Beware of “lesser forms” of faith. They may look, taste, feel and smell similar, but they have been watered down. Paul wrote, “But mark this: There will be terrible times in the last days. People will be… lovers of pleasure rather than lovers of God—-having a form of godliness but denying its power. Have nothing to do with them.” 2 Timothy 3:1-5 (NIV)
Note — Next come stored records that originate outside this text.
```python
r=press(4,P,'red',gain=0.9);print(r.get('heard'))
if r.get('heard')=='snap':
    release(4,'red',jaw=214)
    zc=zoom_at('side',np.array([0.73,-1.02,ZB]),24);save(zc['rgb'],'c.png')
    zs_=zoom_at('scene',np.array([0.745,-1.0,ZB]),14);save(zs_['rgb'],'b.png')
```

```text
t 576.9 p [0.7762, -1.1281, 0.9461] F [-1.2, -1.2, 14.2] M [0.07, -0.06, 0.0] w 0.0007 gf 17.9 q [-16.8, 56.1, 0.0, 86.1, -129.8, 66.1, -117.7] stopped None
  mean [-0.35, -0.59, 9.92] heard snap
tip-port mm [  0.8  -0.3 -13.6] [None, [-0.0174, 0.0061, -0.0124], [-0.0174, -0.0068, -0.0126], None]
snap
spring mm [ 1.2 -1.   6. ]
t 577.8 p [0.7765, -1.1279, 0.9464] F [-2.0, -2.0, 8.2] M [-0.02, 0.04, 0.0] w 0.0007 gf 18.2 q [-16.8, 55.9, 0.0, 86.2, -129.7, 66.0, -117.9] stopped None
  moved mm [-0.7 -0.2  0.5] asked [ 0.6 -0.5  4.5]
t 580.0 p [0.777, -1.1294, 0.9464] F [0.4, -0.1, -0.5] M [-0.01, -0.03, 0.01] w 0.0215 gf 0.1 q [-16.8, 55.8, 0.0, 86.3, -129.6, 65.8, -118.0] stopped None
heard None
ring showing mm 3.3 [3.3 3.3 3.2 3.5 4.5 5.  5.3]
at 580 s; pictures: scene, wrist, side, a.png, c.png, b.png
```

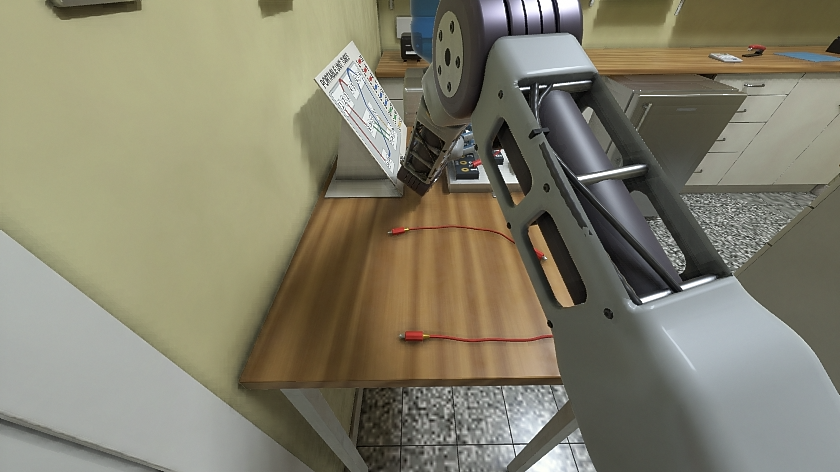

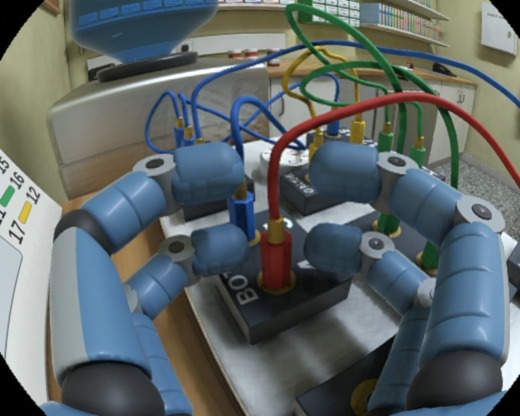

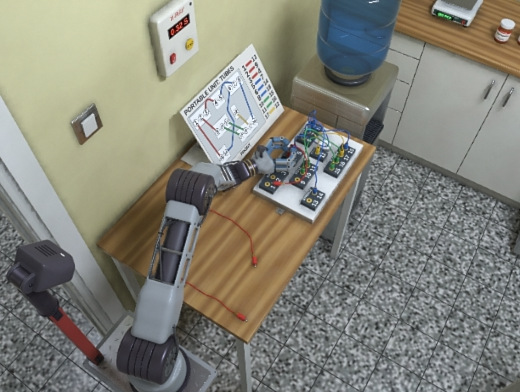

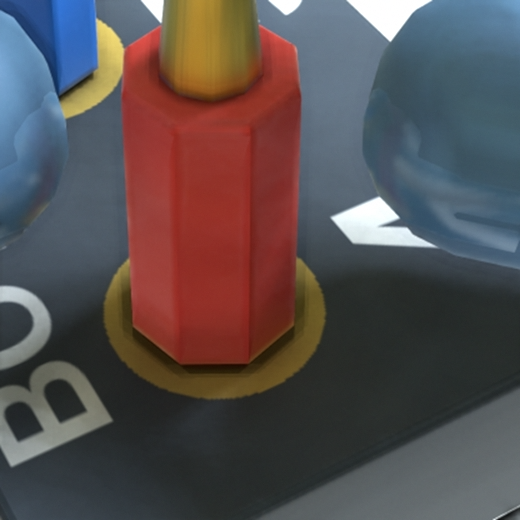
Practicing Apostolic Christianity will sting. It requires careful attention to details. It cuts into convenience and pleasure. It may sometimes seem too much, too strong or too powerful. But no one can honestly read the Bible and legitimately come away with a playful, casual or a “don’t worry” attitude. We do indeed have some things to concern us. “And if the righteous scarcely be saved, where shall the ungodly and the sinner appear? Wherefore let them that suffer according to the will of God commit the keeping of their souls to him in well doing, as unto a faithful Creator.” 1 Peter 4:18-19.

Many years ago, Dietrich Bonhoeffer warned the church about “cheap grace.” He said, “Cheap grace is the deadly enemy of our church. We are fighting today for a costly grace.”  The warning has largely gone unheeded.  As the end time approaches and the battle for our faith heats up, the surest road to victory continues to be concentrated, not diluted Christianity. Forget the flashy colors on the bottle. Read the label. It’s not the packaging on the outside, but the bona fide stuff on the inside that counts.